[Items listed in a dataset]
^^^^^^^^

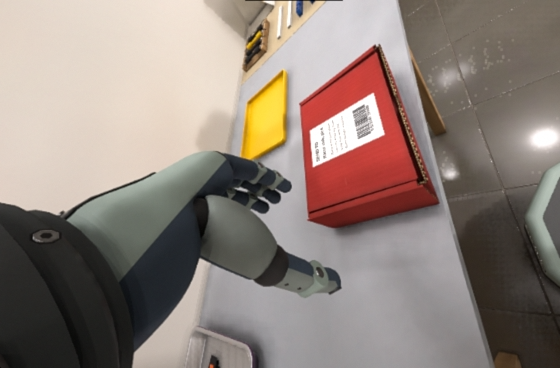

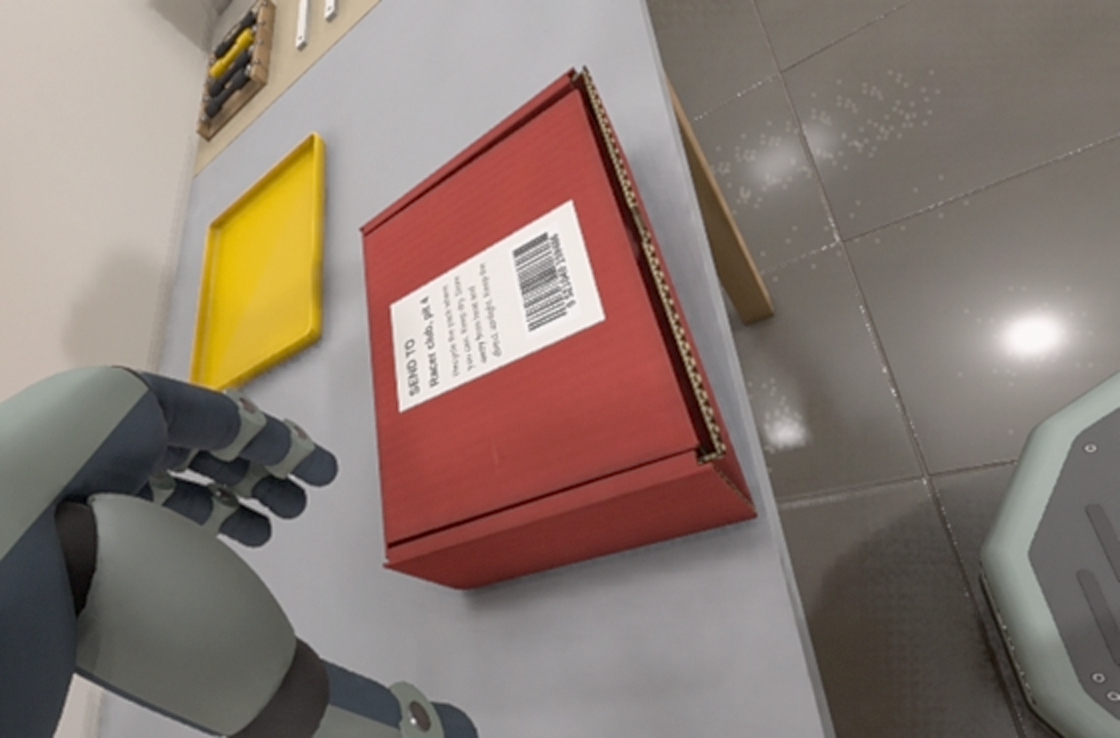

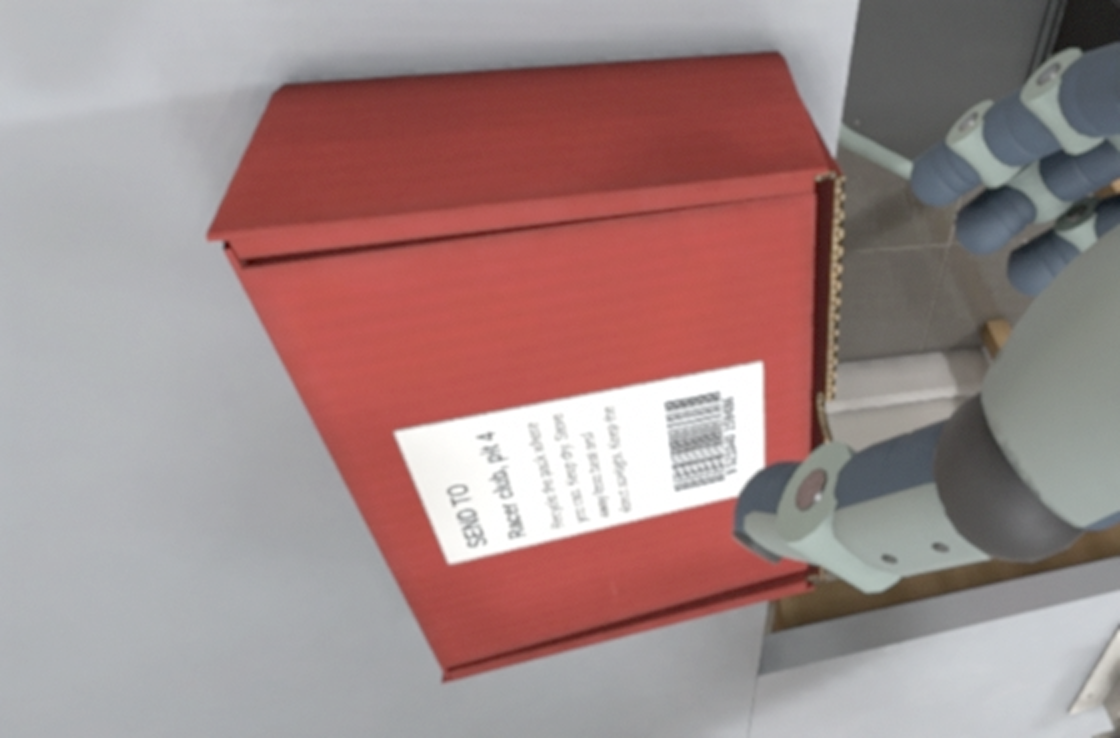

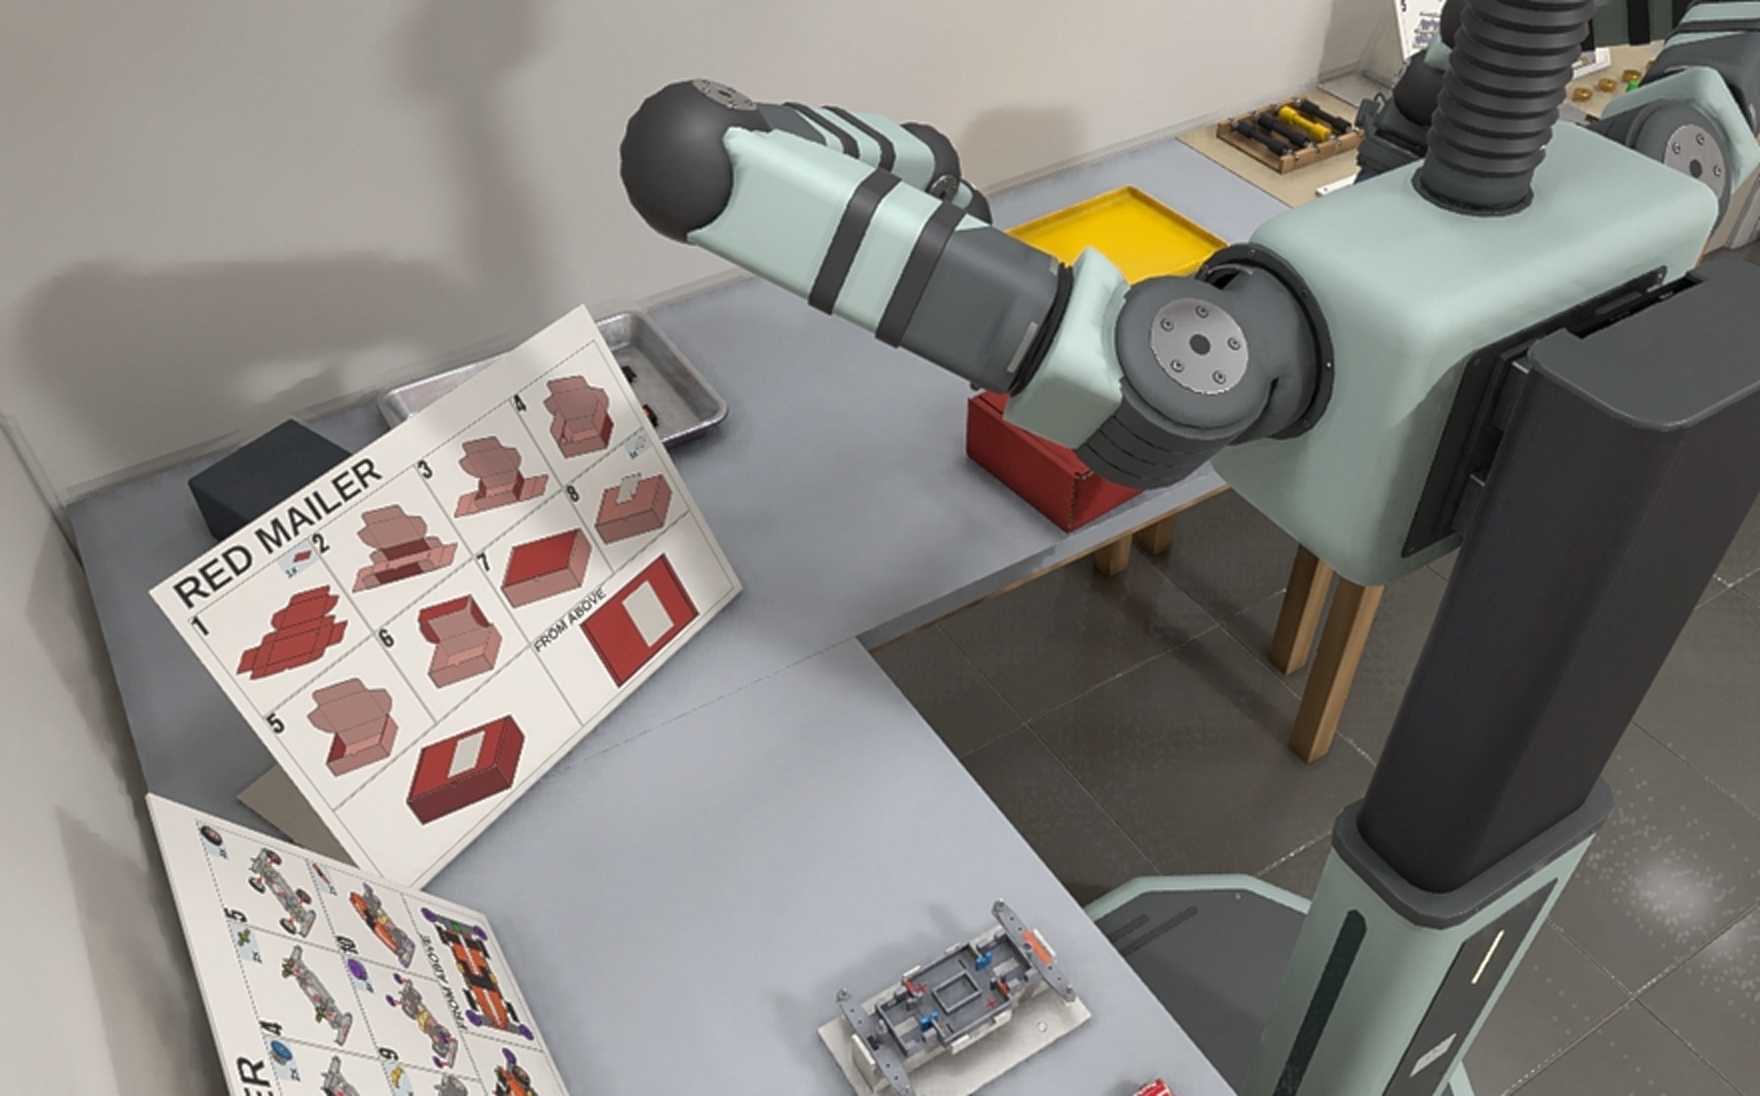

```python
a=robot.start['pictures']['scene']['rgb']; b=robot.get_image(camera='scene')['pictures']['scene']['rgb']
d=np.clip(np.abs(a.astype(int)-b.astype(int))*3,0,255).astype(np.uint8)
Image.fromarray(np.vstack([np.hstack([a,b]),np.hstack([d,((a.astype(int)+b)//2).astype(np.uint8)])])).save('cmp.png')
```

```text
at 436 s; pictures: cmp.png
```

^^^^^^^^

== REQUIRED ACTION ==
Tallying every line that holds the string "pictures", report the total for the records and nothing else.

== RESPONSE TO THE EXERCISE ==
2